Lynn Neary's gorgeous voice has graced NPR's airwaves for nearly forty years. After starting as a NPR newscaster in 1982, she hosted Weekend All Things Considered from 1984 to 1992 and since then, she's been a guest host for every single NPR news program over the years, from Morning Edition to Talk of the Nation and more. As a host, she covered major news events from the protests at Tiananmen Square to the aftermath of 9/11. She hung out with David Byrne in his downtown loft for a story about "Stop Making Sense" and watched Robert Altman direct his last film. She interviewed Toni Morrison when "Beloved" first came out and Margaret Atwood on the publication of "The Handmaid's Tale". Since then, she has interviewed scores of authors both as host and as NPR's Books and Publishing Correspondent.
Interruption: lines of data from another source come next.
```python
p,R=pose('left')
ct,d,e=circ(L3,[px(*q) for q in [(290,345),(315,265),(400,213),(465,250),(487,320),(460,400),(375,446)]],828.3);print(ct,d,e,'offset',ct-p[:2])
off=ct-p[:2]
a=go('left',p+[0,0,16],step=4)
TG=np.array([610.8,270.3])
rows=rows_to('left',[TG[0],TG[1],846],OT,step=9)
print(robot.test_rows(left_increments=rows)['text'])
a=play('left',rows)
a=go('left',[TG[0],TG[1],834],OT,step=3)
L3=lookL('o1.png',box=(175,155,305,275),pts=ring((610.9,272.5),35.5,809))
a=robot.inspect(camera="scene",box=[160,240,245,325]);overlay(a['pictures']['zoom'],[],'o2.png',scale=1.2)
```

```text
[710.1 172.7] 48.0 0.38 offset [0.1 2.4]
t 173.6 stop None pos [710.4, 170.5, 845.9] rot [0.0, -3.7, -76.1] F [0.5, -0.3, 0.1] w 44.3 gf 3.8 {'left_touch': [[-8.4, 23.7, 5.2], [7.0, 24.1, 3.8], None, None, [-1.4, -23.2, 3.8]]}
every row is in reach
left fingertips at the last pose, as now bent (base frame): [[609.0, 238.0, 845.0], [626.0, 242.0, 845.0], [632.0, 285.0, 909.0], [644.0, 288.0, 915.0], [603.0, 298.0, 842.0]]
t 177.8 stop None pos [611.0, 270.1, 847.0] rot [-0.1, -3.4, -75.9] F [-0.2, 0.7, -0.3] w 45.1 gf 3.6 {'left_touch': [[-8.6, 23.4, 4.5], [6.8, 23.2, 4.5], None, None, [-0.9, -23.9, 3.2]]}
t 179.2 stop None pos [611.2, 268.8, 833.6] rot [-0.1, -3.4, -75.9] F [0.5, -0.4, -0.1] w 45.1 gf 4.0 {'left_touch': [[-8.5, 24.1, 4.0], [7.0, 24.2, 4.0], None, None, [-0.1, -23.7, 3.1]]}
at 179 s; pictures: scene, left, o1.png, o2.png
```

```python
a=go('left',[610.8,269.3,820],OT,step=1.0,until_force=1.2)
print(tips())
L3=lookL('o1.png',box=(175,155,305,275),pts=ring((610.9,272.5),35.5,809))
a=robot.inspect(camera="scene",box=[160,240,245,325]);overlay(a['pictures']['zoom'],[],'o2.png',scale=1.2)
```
As NPR's first religion correspondent, Lynn reported on the country's religious landscape from the politics of the religious right to a series on Muslims in America. She covered two papal visits to the United States, shared a seder with the Dalai Lama and shared in an Alfred I. DuPont award for her coverage of the role of religion in the debate over welfare reform.

Lynn's other awards include a Robert F. Kennedy Journalism Award and a Corporation for Public Broadcasting Gold Award.

We will miss Lynn terribly on the arts desk, where we've been fortunate enough to have her as a cultural correspondent. Lynn has been an incisive intellect in our desk meetings, a wise and generous mentor to scores of reporters, producers and editors, and one of the most delightful off-air raconteurs imaginable.

Please join us in Sound Bites on December 19th from 5-7 PM for tears, laughs and to raise a glass of bubbly to one of public radio's most distinctive and accomplished personalities.